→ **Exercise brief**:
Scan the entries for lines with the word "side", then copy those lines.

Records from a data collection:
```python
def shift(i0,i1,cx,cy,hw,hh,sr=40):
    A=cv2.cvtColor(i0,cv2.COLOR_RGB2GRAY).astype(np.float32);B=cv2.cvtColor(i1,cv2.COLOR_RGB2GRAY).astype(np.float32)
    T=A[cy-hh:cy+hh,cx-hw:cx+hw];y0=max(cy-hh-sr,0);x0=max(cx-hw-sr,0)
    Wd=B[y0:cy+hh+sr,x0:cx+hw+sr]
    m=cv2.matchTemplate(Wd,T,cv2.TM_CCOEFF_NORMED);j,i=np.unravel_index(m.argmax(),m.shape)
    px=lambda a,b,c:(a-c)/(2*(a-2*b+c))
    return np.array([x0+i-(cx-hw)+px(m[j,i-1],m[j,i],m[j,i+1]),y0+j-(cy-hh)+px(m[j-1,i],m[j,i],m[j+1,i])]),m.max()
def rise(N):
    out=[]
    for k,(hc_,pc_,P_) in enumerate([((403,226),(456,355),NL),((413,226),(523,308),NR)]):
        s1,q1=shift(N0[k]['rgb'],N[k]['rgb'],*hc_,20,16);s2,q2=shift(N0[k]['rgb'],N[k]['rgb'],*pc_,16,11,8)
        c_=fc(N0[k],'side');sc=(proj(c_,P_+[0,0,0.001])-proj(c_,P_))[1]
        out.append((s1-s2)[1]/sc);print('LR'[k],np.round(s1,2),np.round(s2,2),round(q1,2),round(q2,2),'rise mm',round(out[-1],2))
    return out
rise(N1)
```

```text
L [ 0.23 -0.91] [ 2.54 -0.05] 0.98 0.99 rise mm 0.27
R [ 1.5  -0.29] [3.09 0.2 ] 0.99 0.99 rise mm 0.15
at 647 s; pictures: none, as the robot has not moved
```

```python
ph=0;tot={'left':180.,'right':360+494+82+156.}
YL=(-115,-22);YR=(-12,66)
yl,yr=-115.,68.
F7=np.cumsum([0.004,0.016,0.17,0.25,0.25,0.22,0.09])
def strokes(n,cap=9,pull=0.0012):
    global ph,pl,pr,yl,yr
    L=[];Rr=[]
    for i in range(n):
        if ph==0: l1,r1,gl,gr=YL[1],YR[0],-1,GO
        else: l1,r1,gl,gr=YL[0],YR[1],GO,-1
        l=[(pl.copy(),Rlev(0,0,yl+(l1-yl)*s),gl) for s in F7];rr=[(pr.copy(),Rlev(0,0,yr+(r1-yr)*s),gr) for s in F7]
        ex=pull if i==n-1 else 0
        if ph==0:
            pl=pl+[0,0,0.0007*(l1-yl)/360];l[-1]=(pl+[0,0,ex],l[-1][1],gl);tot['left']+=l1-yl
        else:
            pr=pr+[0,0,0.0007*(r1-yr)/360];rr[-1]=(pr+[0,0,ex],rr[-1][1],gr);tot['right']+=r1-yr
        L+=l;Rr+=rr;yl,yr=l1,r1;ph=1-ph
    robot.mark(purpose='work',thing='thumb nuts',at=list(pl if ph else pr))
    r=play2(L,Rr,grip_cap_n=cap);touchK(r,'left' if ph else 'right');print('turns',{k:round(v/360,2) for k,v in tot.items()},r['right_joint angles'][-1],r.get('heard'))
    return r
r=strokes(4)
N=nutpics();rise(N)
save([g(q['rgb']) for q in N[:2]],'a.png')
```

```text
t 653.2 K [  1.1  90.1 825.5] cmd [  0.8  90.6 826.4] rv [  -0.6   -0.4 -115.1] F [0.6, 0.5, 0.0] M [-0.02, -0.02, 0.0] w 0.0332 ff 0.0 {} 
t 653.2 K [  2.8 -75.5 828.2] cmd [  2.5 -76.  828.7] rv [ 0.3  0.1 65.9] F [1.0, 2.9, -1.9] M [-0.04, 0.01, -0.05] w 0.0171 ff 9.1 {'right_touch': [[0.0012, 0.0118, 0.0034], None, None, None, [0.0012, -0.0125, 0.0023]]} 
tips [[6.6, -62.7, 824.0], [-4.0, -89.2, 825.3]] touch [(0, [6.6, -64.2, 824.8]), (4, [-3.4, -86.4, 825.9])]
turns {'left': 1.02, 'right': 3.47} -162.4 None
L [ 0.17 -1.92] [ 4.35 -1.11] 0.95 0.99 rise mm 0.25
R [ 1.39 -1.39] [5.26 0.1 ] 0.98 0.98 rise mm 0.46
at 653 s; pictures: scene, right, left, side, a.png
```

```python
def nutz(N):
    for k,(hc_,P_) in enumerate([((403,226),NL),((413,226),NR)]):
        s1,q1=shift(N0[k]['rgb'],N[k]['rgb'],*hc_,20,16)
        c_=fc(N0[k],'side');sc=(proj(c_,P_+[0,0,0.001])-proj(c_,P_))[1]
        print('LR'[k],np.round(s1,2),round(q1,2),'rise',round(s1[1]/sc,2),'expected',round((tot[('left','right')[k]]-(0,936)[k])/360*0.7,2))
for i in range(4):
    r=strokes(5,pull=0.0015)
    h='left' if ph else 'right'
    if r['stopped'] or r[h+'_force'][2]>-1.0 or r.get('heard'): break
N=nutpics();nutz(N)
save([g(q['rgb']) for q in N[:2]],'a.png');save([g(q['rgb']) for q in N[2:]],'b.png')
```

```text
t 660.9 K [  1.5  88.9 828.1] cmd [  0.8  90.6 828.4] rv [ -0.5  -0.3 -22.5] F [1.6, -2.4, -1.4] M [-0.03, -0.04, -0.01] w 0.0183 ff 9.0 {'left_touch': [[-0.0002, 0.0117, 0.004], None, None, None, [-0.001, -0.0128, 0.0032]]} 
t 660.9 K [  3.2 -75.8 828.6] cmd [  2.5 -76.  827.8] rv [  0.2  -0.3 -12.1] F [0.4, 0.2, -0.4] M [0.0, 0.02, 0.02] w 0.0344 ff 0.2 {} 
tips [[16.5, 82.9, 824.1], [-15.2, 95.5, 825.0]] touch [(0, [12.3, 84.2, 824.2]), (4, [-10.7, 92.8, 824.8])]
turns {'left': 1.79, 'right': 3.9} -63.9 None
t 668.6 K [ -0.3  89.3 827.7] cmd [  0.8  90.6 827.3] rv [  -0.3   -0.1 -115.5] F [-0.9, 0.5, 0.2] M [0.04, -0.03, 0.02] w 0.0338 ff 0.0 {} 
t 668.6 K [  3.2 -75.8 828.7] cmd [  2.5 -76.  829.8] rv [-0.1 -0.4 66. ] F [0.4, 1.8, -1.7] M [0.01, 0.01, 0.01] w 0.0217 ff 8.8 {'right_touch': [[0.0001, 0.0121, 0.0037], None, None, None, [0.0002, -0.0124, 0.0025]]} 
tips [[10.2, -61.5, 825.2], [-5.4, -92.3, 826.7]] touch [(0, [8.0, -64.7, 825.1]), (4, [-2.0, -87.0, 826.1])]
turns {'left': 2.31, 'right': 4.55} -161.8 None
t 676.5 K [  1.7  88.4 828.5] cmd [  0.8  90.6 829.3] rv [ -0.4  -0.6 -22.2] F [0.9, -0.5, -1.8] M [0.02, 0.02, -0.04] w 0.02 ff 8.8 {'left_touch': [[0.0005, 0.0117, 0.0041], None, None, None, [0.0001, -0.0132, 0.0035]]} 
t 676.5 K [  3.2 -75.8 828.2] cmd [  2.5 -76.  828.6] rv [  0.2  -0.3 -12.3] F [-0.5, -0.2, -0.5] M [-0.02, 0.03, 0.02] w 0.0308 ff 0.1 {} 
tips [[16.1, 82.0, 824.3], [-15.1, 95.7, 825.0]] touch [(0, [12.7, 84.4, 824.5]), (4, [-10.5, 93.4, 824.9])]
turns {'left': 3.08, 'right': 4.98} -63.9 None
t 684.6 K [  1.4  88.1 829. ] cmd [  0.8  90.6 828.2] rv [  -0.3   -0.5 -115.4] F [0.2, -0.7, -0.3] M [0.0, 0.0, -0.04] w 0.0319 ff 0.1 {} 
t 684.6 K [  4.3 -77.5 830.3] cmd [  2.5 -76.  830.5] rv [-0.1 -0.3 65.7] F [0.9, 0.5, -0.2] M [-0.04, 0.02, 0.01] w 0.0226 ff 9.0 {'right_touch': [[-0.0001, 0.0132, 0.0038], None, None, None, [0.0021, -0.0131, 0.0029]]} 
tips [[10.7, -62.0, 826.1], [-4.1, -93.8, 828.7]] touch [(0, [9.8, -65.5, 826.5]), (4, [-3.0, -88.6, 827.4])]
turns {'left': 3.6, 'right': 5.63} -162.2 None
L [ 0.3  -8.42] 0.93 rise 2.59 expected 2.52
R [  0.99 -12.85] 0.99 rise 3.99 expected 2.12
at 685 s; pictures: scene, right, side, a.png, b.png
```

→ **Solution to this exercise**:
        c_=fc(N0[k],'side');sc=(proj(c_,P_+[0,0,0.001])-proj(c_,P_))[1]
at 653 s; pictures: scene, right, left, side, a.png
        c_=fc(N0[k],'side');sc=(proj(c_,P_+[0,0,0.001])-proj(c_,P_))[1]
at 685 s; pictures: scene, right, side, a.png, b.png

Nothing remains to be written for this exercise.